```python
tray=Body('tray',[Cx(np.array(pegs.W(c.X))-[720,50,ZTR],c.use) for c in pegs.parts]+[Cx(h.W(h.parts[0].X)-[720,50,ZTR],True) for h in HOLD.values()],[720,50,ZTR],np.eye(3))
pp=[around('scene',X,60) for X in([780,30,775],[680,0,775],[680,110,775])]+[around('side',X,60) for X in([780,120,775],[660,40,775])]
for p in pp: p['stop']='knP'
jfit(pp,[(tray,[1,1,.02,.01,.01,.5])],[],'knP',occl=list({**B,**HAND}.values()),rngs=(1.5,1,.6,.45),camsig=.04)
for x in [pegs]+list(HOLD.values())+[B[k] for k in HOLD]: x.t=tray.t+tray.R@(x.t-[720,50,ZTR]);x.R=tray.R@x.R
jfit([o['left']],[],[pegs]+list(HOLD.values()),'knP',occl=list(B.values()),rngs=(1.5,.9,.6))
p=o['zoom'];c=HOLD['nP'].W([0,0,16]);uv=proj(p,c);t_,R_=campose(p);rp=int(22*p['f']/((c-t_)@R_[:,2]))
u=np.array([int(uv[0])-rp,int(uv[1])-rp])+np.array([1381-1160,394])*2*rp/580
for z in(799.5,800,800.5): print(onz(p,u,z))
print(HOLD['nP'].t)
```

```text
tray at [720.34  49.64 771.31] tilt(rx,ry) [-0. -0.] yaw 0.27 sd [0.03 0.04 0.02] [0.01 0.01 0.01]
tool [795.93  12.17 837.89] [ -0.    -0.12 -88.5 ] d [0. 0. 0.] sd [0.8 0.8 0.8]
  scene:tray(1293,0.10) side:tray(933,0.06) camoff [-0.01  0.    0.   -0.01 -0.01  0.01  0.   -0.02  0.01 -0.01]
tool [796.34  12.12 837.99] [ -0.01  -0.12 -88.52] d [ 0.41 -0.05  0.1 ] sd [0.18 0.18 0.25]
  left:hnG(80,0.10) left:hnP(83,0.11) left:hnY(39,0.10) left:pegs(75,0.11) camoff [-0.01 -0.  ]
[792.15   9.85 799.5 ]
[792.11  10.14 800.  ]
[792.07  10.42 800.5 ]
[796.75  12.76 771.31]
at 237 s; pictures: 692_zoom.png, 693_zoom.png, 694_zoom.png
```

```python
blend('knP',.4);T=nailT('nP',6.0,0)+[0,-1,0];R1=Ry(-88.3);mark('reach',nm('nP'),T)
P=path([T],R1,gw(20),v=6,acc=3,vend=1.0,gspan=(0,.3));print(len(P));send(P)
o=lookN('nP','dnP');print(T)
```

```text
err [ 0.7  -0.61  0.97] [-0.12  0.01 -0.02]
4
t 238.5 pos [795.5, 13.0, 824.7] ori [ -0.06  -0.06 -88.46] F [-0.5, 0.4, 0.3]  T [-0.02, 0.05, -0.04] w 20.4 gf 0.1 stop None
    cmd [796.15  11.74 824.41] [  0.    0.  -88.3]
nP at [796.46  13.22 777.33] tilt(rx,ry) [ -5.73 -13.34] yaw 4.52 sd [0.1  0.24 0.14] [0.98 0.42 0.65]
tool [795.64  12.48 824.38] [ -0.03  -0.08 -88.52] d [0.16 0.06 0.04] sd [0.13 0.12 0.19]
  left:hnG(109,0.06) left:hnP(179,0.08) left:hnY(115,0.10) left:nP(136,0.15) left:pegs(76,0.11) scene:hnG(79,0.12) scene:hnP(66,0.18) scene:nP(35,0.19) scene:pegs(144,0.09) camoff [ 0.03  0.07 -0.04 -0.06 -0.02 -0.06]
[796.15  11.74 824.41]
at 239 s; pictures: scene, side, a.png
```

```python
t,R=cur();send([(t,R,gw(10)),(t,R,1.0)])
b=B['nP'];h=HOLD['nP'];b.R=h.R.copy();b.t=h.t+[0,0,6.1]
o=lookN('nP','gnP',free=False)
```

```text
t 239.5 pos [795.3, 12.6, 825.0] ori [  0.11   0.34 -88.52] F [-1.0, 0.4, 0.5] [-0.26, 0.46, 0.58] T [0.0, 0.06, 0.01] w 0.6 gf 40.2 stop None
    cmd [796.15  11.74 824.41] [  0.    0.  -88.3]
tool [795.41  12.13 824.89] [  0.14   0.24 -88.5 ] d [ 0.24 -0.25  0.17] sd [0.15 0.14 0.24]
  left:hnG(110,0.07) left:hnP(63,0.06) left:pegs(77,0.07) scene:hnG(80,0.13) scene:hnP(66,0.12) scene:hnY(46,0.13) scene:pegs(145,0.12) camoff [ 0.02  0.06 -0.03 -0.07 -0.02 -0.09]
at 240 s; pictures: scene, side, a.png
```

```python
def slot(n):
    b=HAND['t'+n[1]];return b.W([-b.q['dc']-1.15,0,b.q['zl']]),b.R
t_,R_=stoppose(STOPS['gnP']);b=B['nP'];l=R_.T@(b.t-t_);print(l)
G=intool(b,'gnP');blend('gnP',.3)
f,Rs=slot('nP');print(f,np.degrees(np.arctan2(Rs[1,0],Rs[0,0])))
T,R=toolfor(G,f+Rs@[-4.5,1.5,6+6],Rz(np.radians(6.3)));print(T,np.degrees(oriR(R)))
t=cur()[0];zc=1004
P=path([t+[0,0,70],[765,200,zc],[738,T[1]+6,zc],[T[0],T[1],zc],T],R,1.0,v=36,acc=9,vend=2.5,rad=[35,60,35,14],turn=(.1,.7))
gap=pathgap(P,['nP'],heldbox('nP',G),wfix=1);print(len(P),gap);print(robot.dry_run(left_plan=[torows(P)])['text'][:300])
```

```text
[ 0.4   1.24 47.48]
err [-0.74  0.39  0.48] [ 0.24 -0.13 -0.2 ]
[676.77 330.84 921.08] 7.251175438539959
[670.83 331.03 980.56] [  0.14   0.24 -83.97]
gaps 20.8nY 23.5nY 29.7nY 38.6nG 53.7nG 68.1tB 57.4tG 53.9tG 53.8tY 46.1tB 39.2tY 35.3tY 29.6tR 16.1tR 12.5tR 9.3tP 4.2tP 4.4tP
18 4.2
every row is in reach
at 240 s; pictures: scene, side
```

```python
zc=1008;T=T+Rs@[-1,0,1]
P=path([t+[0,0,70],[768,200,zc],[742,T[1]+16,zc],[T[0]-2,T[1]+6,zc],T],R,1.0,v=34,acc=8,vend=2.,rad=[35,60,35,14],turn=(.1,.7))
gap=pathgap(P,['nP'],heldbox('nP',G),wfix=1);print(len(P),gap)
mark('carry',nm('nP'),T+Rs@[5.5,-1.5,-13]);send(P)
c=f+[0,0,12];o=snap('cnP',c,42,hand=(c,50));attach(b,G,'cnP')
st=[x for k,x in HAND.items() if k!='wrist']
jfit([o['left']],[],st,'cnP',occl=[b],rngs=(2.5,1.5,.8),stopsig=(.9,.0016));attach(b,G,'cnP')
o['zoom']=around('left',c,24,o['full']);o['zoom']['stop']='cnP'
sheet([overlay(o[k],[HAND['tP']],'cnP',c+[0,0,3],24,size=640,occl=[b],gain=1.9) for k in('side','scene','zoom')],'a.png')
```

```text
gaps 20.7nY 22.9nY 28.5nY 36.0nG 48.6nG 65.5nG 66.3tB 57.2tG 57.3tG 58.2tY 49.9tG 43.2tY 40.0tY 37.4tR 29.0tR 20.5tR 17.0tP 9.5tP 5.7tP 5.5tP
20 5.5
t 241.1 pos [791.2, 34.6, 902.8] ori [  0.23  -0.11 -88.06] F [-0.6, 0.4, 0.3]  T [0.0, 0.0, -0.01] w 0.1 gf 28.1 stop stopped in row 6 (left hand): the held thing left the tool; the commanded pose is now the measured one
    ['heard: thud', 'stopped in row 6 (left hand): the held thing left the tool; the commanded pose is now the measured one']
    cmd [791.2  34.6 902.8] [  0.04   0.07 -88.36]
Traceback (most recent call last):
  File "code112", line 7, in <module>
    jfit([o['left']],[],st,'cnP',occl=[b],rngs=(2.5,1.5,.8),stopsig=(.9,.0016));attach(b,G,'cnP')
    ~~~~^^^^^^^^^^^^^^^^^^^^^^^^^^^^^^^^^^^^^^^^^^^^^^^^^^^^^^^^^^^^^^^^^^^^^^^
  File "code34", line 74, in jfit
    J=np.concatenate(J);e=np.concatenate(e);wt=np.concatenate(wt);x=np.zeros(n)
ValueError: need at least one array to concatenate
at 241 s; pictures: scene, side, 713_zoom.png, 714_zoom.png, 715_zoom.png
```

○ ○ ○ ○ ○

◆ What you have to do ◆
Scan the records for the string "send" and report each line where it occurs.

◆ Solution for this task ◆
P=path([T],R1,gw(20),v=6,acc=3,vend=1.0,gspan=(0,.3));print(len(P));send(P)
t,R=cur();send([(t,R,gw(10)),(t,R,1.0)])
mark('carry',nm('nP'),T+Rs@[5.5,-1.5,-13]);send(P)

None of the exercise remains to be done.